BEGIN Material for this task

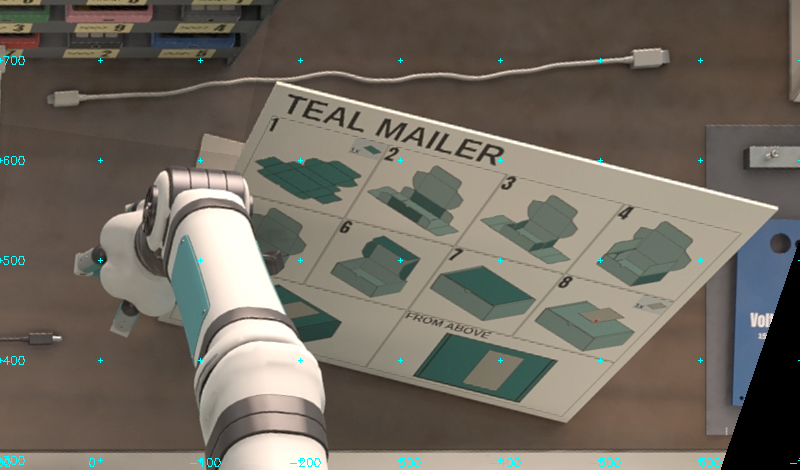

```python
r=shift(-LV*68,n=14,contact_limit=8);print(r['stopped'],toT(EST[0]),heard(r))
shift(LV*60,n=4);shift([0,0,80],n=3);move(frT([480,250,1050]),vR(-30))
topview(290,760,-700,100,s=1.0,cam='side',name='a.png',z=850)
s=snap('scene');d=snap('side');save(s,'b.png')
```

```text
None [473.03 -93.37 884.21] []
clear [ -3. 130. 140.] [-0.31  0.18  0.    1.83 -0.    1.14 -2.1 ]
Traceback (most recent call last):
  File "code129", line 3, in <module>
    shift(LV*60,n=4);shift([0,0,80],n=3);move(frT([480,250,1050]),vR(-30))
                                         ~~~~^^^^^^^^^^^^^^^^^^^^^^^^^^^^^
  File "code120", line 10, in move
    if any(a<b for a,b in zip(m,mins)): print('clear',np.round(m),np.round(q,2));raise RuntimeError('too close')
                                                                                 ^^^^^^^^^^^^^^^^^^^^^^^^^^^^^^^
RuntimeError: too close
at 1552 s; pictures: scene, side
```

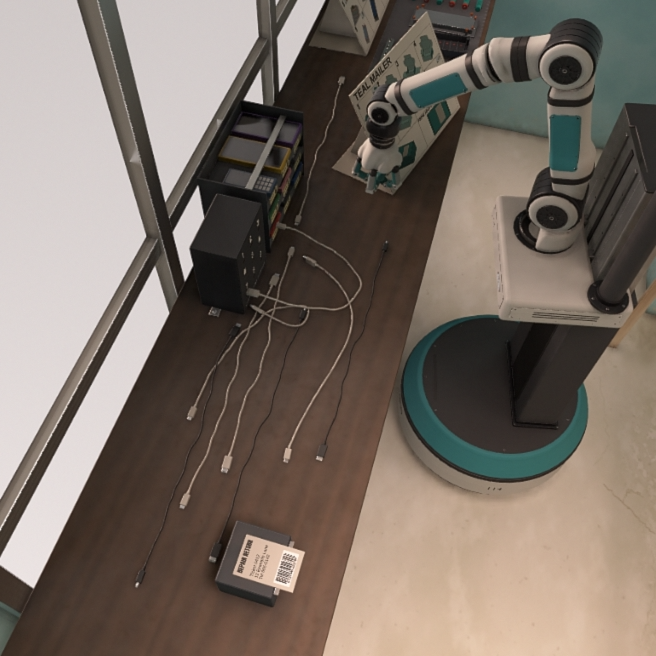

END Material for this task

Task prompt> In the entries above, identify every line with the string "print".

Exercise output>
r=shift(-LV*68,n=14,contact_limit=8);print(r['stopped'],toT(EST[0]),heard(r))
    if any(a<b for a,b in zip(m,mins)): print('clear',np.round(m),np.round(q,2));raise RuntimeError('too close')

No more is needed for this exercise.